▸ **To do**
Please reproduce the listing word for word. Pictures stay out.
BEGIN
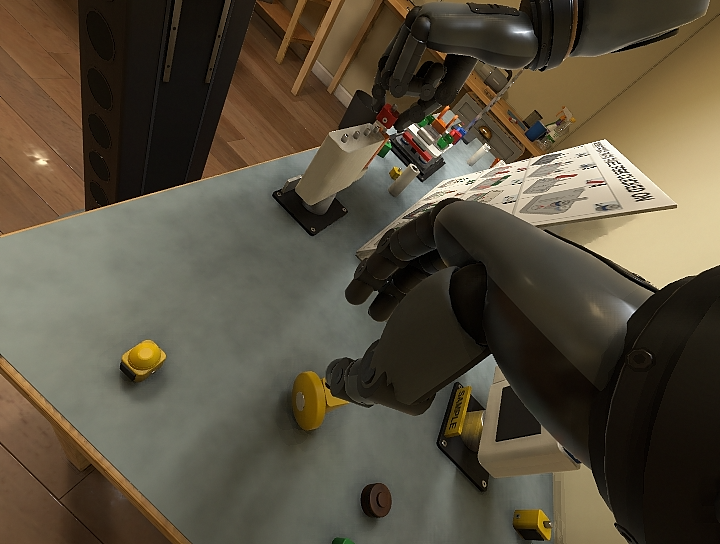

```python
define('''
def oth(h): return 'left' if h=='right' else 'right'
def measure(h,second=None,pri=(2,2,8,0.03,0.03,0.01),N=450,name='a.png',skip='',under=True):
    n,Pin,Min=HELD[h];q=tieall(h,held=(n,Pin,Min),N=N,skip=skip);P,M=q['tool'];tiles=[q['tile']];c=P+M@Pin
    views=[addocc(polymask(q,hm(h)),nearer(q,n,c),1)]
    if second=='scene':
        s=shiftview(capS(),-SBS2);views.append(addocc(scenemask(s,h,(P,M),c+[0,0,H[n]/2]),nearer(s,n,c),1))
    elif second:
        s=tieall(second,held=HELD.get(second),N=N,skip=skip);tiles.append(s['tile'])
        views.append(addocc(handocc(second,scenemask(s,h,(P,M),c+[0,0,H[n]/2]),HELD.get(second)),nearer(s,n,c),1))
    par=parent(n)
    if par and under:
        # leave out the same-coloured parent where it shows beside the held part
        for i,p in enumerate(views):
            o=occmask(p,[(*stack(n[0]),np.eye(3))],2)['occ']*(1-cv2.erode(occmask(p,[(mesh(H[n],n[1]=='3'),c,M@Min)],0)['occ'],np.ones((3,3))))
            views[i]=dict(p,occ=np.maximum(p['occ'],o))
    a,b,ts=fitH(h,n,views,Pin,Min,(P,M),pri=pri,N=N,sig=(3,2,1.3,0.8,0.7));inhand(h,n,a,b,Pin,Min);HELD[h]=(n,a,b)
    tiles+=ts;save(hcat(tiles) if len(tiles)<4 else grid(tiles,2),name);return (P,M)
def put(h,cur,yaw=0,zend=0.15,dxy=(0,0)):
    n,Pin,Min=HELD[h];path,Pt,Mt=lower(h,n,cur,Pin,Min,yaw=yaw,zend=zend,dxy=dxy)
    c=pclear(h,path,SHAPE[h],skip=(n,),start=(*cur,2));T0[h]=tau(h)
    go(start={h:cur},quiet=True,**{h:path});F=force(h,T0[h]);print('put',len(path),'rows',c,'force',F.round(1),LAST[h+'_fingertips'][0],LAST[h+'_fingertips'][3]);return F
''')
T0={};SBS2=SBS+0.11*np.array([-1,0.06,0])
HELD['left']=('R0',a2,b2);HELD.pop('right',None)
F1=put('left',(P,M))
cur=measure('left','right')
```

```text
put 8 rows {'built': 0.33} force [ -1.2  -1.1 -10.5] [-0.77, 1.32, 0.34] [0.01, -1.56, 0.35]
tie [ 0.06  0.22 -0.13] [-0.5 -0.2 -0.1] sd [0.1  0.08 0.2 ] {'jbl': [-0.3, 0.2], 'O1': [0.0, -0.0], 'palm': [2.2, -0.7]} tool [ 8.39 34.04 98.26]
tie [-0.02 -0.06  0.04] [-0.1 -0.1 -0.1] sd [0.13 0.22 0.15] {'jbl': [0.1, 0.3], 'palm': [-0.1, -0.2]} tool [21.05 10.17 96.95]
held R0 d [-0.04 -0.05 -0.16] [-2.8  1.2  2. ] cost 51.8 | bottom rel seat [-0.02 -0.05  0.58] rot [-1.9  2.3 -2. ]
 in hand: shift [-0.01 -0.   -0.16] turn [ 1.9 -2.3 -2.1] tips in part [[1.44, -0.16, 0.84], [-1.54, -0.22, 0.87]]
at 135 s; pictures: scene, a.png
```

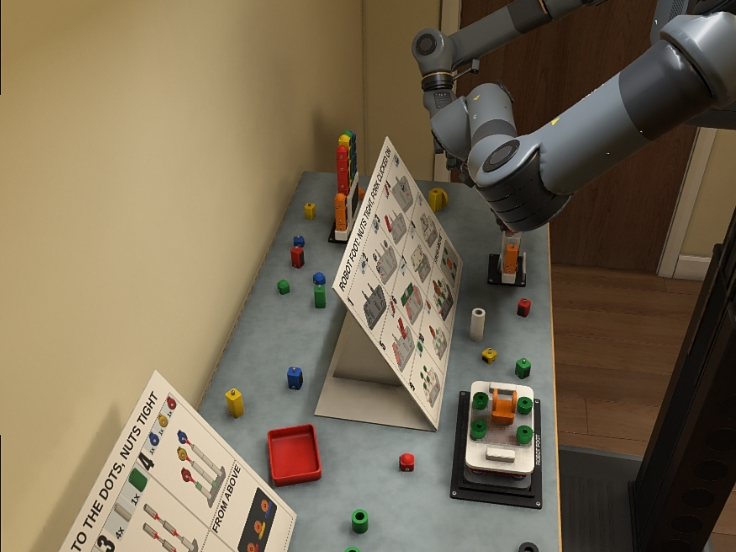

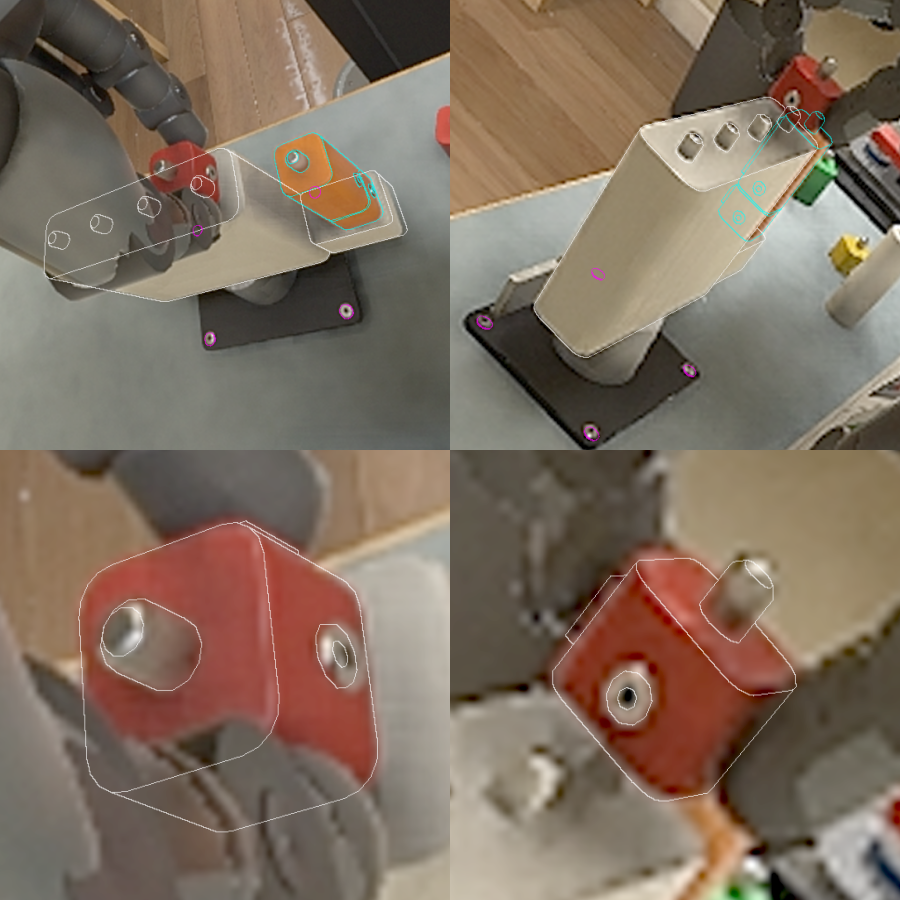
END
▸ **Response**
```python
define('''
def oth(h): return 'left' if h=='right' else 'right'
def measure(h,second=None,pri=(2,2,8,0.03,0.03,0.01),N=450,name='a.png',skip='',under=True):
    n,Pin,Min=HELD[h];q=tieall(h,held=(n,Pin,Min),N=N,skip=skip);P,M=q['tool'];tiles=[q['tile']];c=P+M@Pin
    views=[addocc(polymask(q,hm(h)),nearer(q,n,c),1)]
    if second=='scene':
        s=shiftview(capS(),-SBS2);views.append(addocc(scenemask(s,h,(P,M),c+[0,0,H[n]/2]),nearer(s,n,c),1))
    elif second:
        s=tieall(second,held=HELD.get(second),N=N,skip=skip);tiles.append(s['tile'])
        views.append(addocc(handocc(second,scenemask(s,h,(P,M),c+[0,0,H[n]/2]),HELD.get(second)),nearer(s,n,c),1))
    par=parent(n)
    if par and under:
        # leave out the same-coloured parent where it shows beside the held part
        for i,p in enumerate(views):
            o=occmask(p,[(*stack(n[0]),np.eye(3))],2)['occ']*(1-cv2.erode(occmask(p,[(mesh(H[n],n[1]=='3'),c,M@Min)],0)['occ'],np.ones((3,3))))
            views[i]=dict(p,occ=np.maximum(p['occ'],o))
    a,b,ts=fitH(h,n,views,Pin,Min,(P,M),pri=pri,N=N,sig=(3,2,1.3,0.8,0.7));inhand(h,n,a,b,Pin,Min);HELD[h]=(n,a,b)
    tiles+=ts;save(hcat(tiles) if len(tiles)<4 else grid(tiles,2),name);return (P,M)
def put(h,cur,yaw=0,zend=0.15,dxy=(0,0)):
    n,Pin,Min=HELD[h];path,Pt,Mt=lower(h,n,cur,Pin,Min,yaw=yaw,zend=zend,dxy=dxy)
    c=pclear(h,path,SHAPE[h],skip=(n,),start=(*cur,2));T0[h]=tau(h)
    go(start={h:cur},quiet=True,**{h:path});F=force(h,T0[h]);print('put',len(path),'rows',c,'force',F.round(1),LAST[h+'_fingertips'][0],LAST[h+'_fingertips'][3]);return F
''')
T0={};SBS2=SBS+0.11*np.array([-1,0.06,0])
HELD['left']=('R0',a2,b2);HELD.pop('right',None)
F1=put('left',(P,M))
cur=measure('left','right')
```

```text
put 8 rows {'built': 0.33} force [ -1.2  -1.1 -10.5] [-0.77, 1.32, 0.34] [0.01, -1.56, 0.35]
tie [ 0.06  0.22 -0.13] [-0.5 -0.2 -0.1] sd [0.1  0.08 0.2 ] {'jbl': [-0.3, 0.2], 'O1': [0.0, -0.0], 'palm': [2.2, -0.7]} tool [ 8.39 34.04 98.26]
tie [-0.02 -0.06  0.04] [-0.1 -0.1 -0.1] sd [0.13 0.22 0.15] {'jbl': [0.1, 0.3], 'palm': [-0.1, -0.2]} tool [21.05 10.17 96.95]
held R0 d [-0.04 -0.05 -0.16] [-2.8  1.2  2. ] cost 51.8 | bottom rel seat [-0.02 -0.05  0.58] rot [-1.9  2.3 -2. ]
 in hand: shift [-0.01 -0.   -0.16] turn [ 1.9 -2.3 -2.1] tips in part [[1.44, -0.16, 0.84], [-1.54, -0.22, 0.87]]
at 135 s; pictures: scene, a.png
```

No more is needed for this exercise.